General News Tue, 31 May 2005
Accra, May 31, GNA - Health professionals on Tuesday called on government and parliament to pass a legislation to ban smoking in public places in the country.The professionals said the non availability of any such law had paved the way for the youth to use the deadly product, tobacco everywhere in Ghana, especially at night clubs, fun fares, beaches, parties, restaurants and theatres.
This was contained in a release issued at a meeting in Accra and read by Mr.

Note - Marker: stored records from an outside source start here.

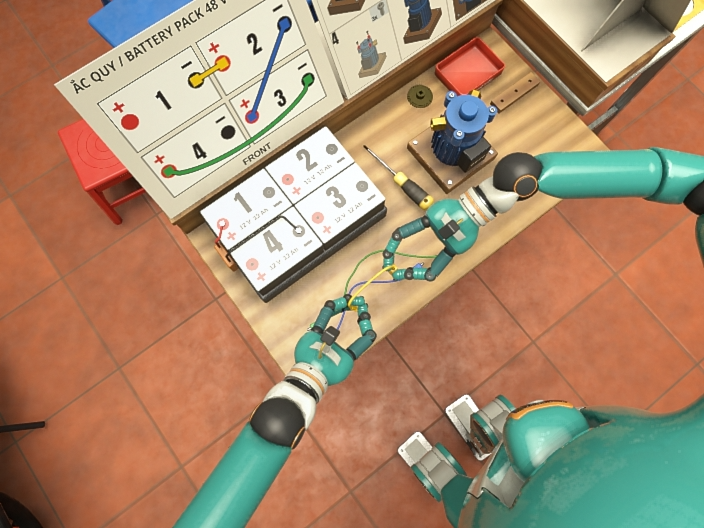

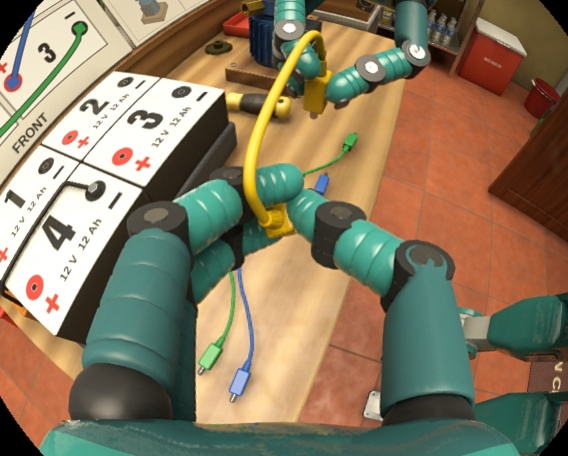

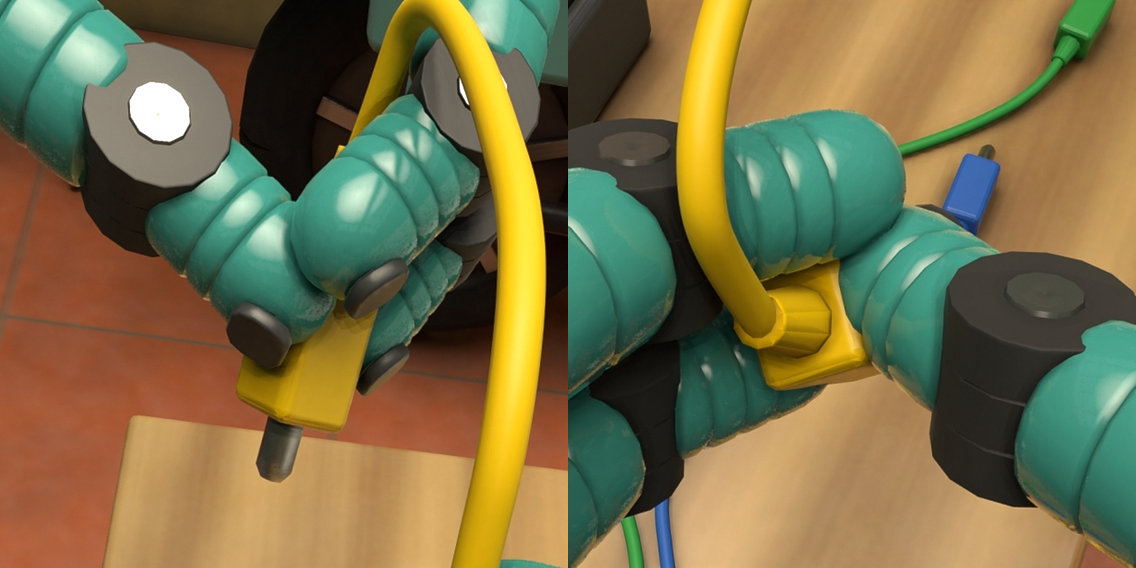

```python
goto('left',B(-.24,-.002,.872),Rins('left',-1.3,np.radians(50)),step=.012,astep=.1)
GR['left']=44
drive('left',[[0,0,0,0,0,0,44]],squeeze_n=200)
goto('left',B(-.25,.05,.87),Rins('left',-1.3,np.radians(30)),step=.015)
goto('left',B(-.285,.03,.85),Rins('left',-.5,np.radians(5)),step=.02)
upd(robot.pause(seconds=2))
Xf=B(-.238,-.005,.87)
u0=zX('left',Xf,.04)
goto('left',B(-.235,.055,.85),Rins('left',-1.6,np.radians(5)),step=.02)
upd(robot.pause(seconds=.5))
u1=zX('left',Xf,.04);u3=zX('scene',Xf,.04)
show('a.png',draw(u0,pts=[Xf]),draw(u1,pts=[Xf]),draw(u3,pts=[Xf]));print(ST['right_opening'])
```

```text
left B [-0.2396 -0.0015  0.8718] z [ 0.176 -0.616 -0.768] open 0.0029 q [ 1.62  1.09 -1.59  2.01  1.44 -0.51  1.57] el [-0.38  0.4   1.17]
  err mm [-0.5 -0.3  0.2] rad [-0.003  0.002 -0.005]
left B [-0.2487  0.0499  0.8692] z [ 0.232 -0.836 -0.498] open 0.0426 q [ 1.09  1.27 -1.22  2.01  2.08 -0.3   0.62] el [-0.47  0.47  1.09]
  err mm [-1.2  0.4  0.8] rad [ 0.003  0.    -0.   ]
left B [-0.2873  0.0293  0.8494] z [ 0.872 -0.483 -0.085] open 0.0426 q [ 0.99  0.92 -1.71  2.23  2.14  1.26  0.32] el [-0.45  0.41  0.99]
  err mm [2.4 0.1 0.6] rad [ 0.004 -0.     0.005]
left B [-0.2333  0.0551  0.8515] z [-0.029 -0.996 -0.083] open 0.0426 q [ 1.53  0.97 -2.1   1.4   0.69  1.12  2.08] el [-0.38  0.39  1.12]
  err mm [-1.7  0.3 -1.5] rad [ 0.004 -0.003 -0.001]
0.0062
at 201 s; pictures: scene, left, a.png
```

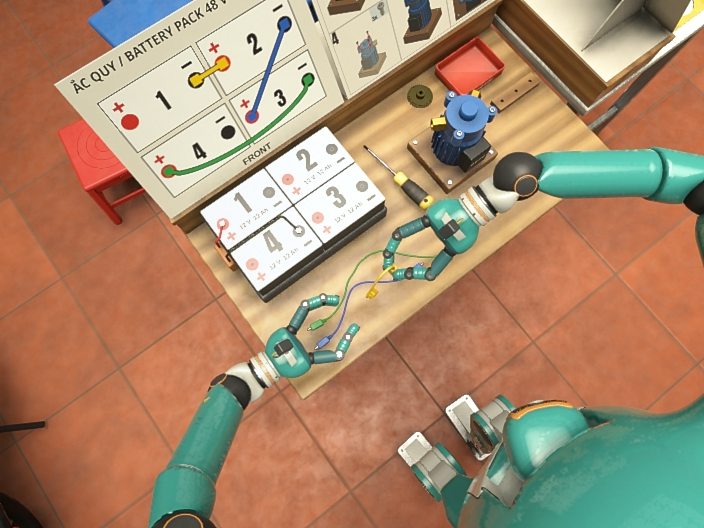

Edward Ampoffu, Chairman of Public Health Committee of the Pharmaceutical Society of Ghana.
The meeting, which was under the theme: "Health Professionals Against Tobacco", was part of activities marking World No Tobacco Day, which falls on May 31 each year.
Mr Ampoffu said a school base survey of students in JSS1, JSS2, JSS3 in Ghana conducted in 2000 indicated that out of 1,917 students 14.3 per cent had in fact smoked cigarettes before.
Tobacco related diseases were increasing, especially in African countries which had the highest increase rate of tobacco use amongst developing countries with the the Region's tobacco consumption rate was increasing by 4.3 per cent per year.
"Tobacco is dangerous and if the current use trend continued it is estimated that by 2030, 10 million people will die from tobacco-related diseases and seven million of these people would be from developing countries with half a billion people at risk of dying by tobacco products."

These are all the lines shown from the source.